Видали, чего делается… Собственная родная законная жена собственному живому мужу гроб припасла. Мне то есть. Пламенный привет, женушка. Обнял бы сейчас тебя покрепче, чтоб ребра затрещали, как у бельевой корзины, да нельзя. Ежели я сейчас из гроба выскочу, половина общества со страху окочурится. И тут же можно на Абруке свой сумасшедший дом открывать. Эх, малость перебрал со сном. Надо было раньше отсюда выбираться, покуда землячки не собрались и мотор не запустили. Теперь лежи, как шелкопряд в коконе, и ни гугу. Надо же… Марге-то… Форменная крапива. Ведь удумает же такое… При всем честном народе живому мужу гроб везти. Аж в дрожь бросает, будто Северный полюс по спине проехался. Эх… А кабы она еще знала, что из-за нее-то я и не доделал свою миссию и раньше времени домой собрался, она бы от стыда сквозь землю в самую Америку провалилась. Вот погрызли бы ее империалисты, они бы ее крепко пожевали, взялась бы тогда за ум. Эх, Марге, Марге, ну зачем ты так…
— Слышь, Марге, чего я тебе скажу, давай-ка гроб за борт кинем.
— Еще чего!
— Он ведь небось по делу задержался.
— На такие тонкости мне наплевать.
— Каспар не из тех, кто за любой юбкой побежит.
— А ты почем знаешь. С носом осталась, что ли?
Ох, охх, ну и Марге, вот уж язва. Неужто я и в самом деле с этакой тарантулом тридцать три года прожил?
— Он в собаке души не чаял, вот теперь на свой манер об ней тужит.
— Пущай потужит.
— Еще на той неделе говорил возле магазина, что хочет Ракси памятник поставить.
— Он там возле магазина много чего говорил.
— Это он сказал, а другого я не слыхала. Такой, говорит, памятник поставлю, чтоб на весь мир был мемориам.
— Во-во, в точности, это он может. Собаке небоскреб возводить. А к нужнику дверь привесить — на это его нету!
— Да брось ты, Марге…
Это я-то к нужнику дверь не привешу? Брешешь, женушка. Захочу, во всех сортирах на Абруке двойные двери навешу. Да только вот не хочу. Я люблю так сидеть, чтоб от белого света не отгораживаться. Сидишь, размышляешь, наблюдаешь, покуриваешь. Беспременно чтоб с куревом. В уборной без курева все равно как на свадьбе без музыки. Сидишь себе тихо, мирно, мысли шевелятся, душа оживляется, брюхо облегчается. К чему тут дверь-то? Не бог весть какой секрет.

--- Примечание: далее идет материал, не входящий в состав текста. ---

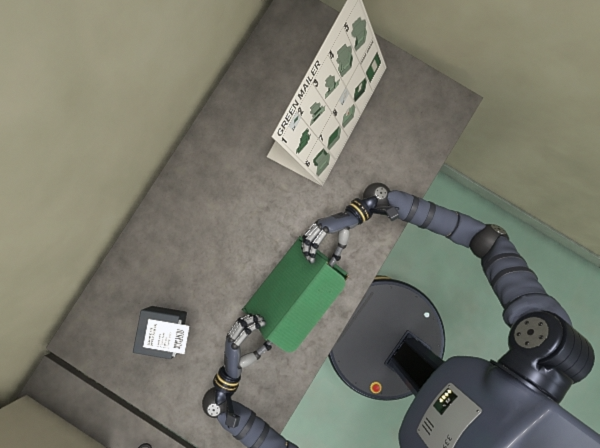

Вообще-то это чистое вранье, что я дверь не могу привесить. Была дверь. Еще до Ракси. Из-за Ракси и снял. Не мог я там сидеть со спокойным сердцем и благородными чувствами, когда он снаружи воет и стонет по закрытому хозяину. Нипочем не мог.

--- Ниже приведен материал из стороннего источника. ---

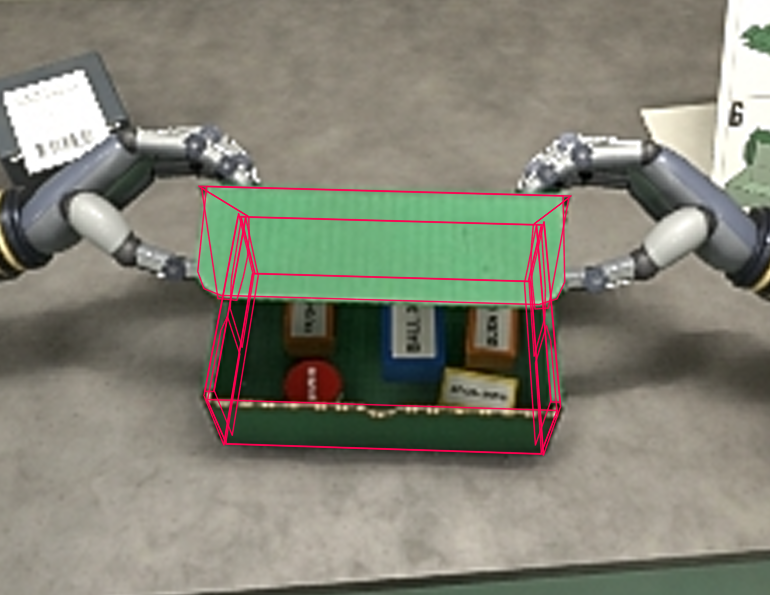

Ежели поразмыслить, дверь в нужнике — штуковина каверзная. Я одну дверь сломал, чтоб человека спасти. После войны. Когда Куресаарский театр приезжал к нам в школу с представлением. Да. Гляжу, перед началом один артист потопал в сортир, ну, думаю, ни пуха тебе ни пера, как говорится, не первый ты и не последний по этой дорожке идешь… А выходить не выходит. Не видать его, и все тут. Что, думаю, за причина? Подхожу поближе, слышу, бедняга бубнит на все лады, да так горестно: «Быть или не быть, вот в чем вопрос!»
Дело ясное.
Умопомешательство перед самоубийством. Быть или не быть. Нешто нормальный человек станет такое спрашивать.
Ну и выломал дверь.
Вытащил мужика наружу.
Ежели, говорю, хочешь вешаться в ватере, так давай после спектакля. На Абруке театр-то ведь бывает не чаще солнечного затмения. А то из-за тебя мы последнего случая лишимся с искусством знакомство свести.
А он меня честит и песочит:
— Из-за искусства, черт тебя возьми, я и сидел. Заучивал монолог Гамлета.
Оконфузился я, сел в лужу, право слово. Попросил прощения. А он посмеялся и говорит:
— На алтарь искусства приносили жертвы и побольше, чем эта дверь, крашенная известкой.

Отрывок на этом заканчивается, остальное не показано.